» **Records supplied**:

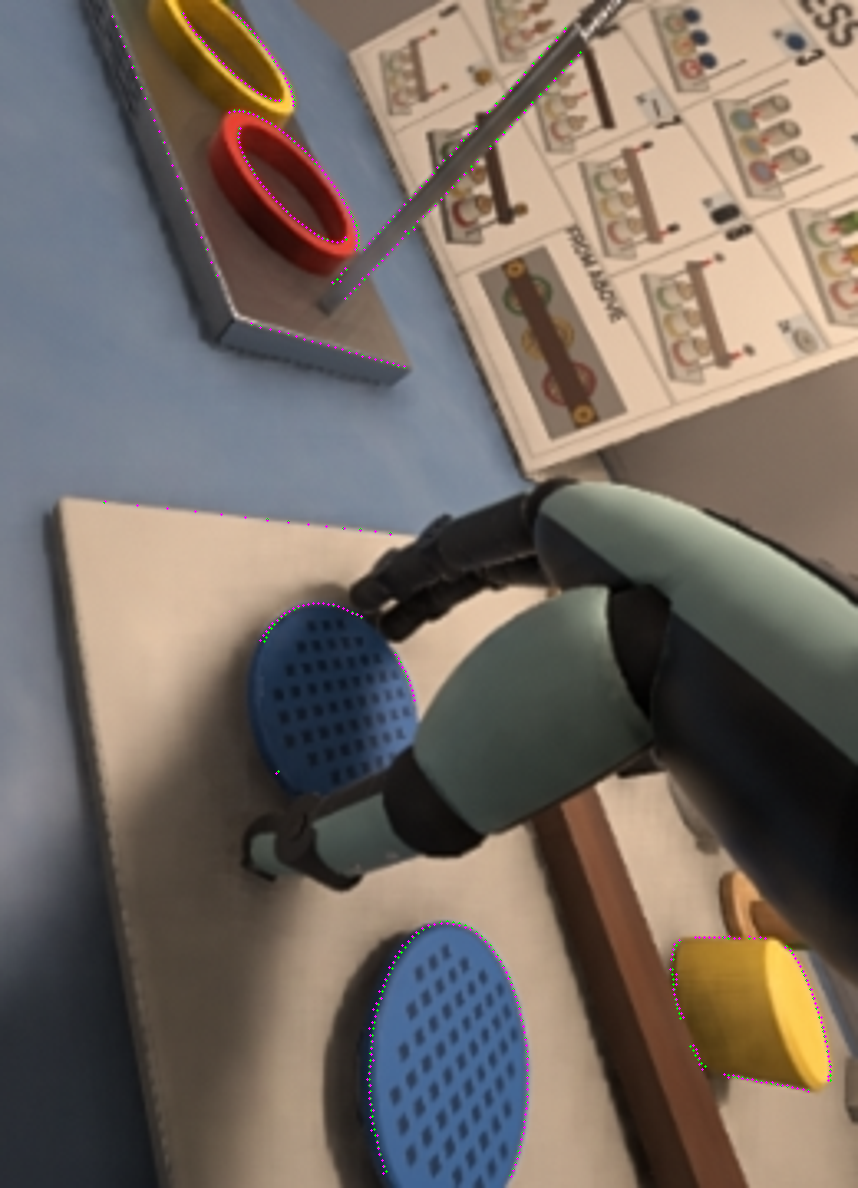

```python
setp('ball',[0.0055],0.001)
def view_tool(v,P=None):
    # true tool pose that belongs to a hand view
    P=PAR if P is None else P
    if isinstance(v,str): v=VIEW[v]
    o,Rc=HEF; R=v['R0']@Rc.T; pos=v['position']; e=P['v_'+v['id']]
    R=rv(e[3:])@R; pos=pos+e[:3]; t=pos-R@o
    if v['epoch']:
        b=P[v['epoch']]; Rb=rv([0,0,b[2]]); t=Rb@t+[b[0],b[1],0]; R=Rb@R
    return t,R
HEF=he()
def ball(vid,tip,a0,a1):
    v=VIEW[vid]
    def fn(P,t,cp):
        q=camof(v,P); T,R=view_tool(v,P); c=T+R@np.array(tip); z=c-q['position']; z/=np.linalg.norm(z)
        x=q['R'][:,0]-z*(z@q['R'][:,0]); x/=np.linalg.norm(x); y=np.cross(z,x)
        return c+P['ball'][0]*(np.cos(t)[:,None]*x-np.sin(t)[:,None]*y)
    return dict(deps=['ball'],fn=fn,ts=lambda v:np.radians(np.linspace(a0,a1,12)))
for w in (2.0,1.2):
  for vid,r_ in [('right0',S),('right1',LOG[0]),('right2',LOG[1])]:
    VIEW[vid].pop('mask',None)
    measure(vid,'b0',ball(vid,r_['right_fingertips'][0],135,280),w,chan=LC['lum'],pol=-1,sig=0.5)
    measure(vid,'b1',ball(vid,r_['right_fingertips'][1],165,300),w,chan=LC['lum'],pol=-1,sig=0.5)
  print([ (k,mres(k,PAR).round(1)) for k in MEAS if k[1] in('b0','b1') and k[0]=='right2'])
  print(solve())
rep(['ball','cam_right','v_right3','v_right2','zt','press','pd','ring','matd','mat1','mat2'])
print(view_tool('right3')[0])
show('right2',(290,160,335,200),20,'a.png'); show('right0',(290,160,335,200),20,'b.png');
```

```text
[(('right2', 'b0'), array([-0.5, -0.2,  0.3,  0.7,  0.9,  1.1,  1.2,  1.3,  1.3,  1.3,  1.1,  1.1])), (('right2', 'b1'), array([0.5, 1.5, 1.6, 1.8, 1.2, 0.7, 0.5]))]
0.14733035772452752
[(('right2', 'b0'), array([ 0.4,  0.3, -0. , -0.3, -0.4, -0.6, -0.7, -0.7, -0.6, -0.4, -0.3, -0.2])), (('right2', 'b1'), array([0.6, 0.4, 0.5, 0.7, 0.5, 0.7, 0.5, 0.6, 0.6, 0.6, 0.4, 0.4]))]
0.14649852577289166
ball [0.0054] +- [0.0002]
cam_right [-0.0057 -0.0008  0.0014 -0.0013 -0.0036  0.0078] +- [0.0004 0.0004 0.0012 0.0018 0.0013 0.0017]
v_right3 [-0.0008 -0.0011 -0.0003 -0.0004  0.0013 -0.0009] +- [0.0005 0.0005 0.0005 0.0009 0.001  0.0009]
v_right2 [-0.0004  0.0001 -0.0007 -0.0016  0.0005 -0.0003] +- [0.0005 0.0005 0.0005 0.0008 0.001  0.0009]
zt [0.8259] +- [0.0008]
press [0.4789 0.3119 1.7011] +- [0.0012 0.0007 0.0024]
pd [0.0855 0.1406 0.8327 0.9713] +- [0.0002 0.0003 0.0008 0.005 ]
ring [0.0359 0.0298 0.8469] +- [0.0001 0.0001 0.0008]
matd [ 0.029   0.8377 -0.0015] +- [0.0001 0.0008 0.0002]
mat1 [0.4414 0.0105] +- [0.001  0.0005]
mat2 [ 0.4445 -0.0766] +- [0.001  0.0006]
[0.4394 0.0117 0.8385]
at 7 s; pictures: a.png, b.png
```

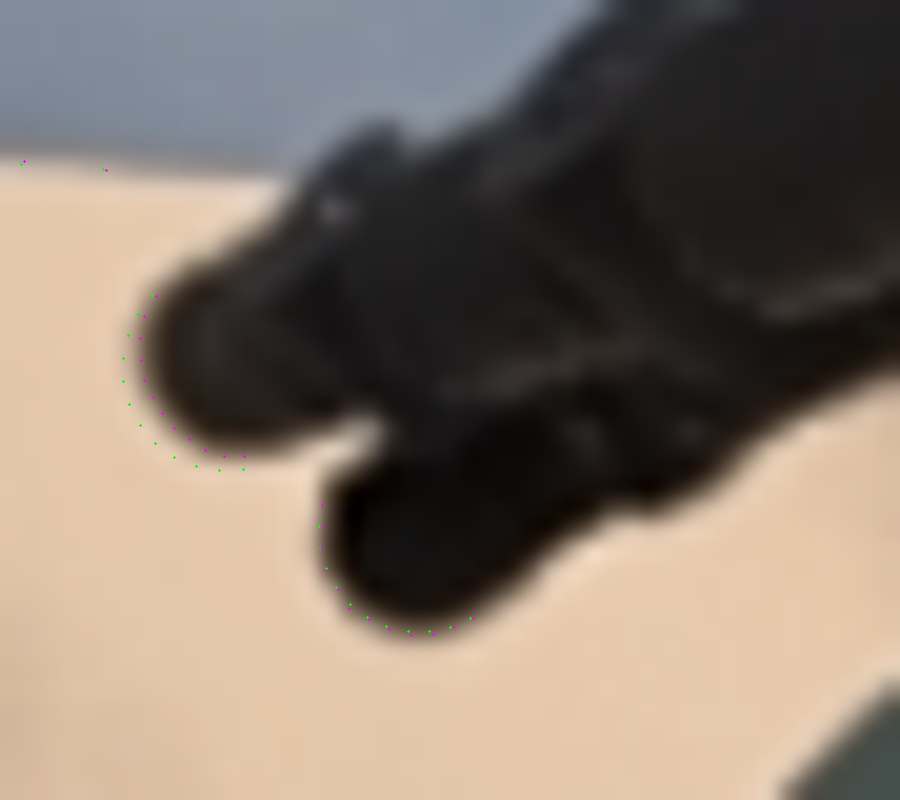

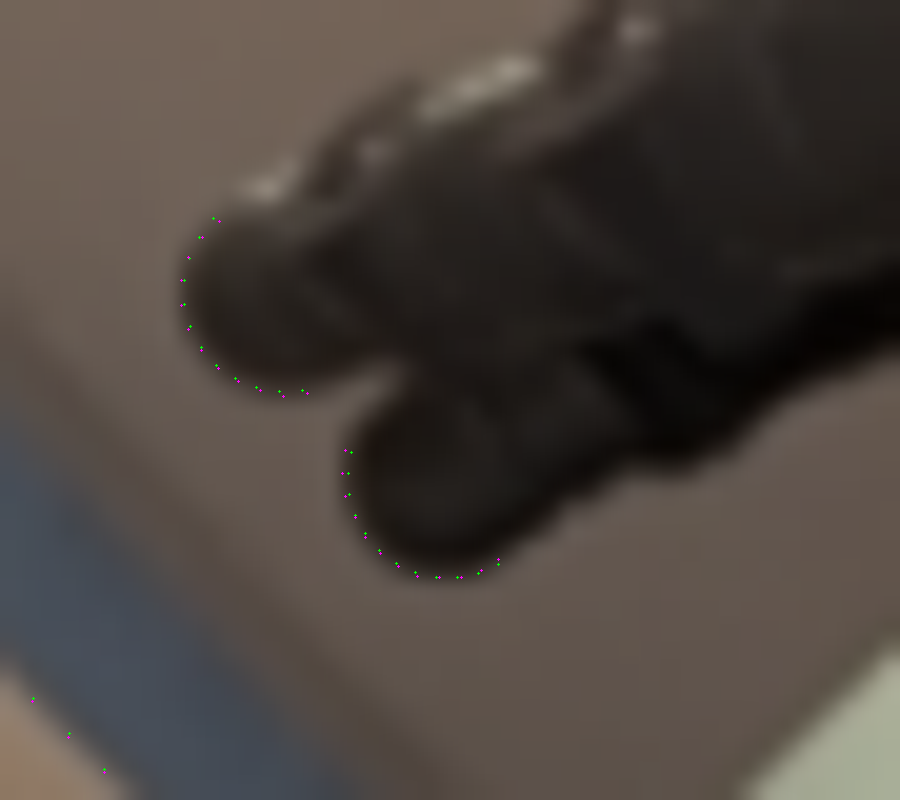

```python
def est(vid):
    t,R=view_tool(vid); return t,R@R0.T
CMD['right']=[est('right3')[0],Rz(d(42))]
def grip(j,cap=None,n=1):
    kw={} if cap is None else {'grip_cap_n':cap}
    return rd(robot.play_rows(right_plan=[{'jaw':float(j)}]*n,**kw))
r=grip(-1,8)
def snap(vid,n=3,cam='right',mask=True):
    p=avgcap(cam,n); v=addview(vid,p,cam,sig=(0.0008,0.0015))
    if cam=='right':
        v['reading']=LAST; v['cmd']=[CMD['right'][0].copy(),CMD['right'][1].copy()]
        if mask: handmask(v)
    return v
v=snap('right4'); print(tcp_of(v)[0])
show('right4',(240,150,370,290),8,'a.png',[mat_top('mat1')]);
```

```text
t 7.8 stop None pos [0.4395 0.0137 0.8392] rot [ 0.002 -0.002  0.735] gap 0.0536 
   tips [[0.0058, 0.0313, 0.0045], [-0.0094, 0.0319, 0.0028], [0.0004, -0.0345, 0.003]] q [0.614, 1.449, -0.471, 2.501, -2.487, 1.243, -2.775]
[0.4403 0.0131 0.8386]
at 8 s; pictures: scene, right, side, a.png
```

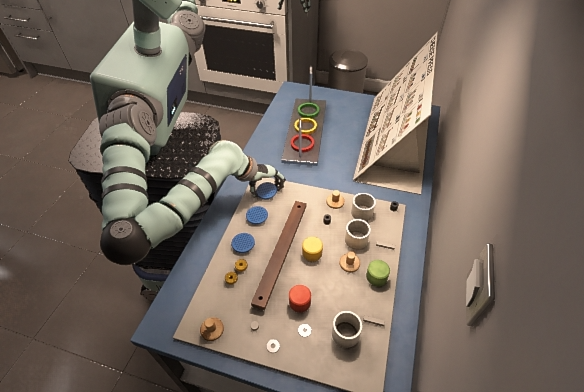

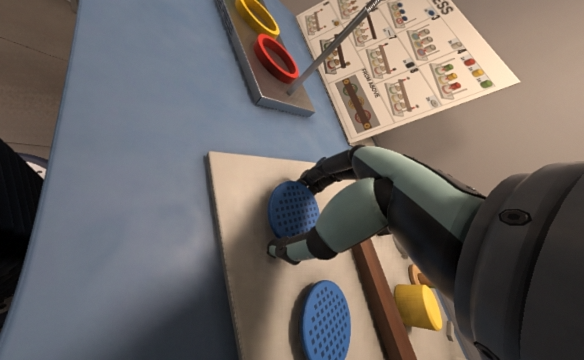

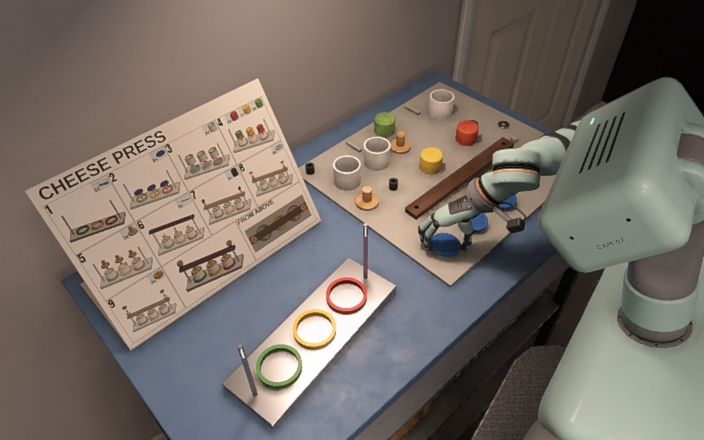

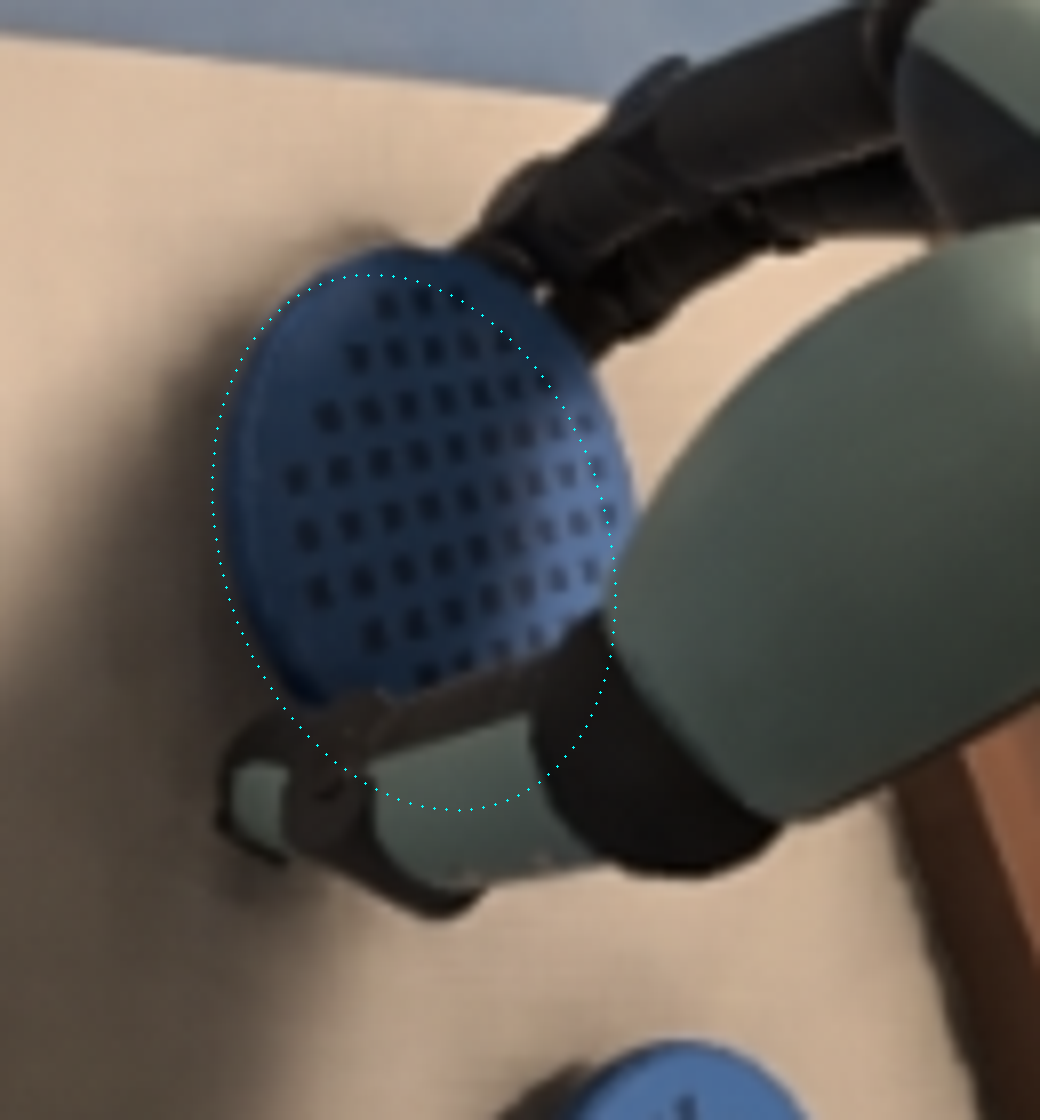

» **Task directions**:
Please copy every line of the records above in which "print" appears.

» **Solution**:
  print([ (k,mres(k,PAR).round(1)) for k in MEAS if k[1] in('b0','b1') and k[0]=='right2'])
  print(solve())
print(view_tool('right3')[0])
v=snap('right4'); print(tcp_of(v)[0])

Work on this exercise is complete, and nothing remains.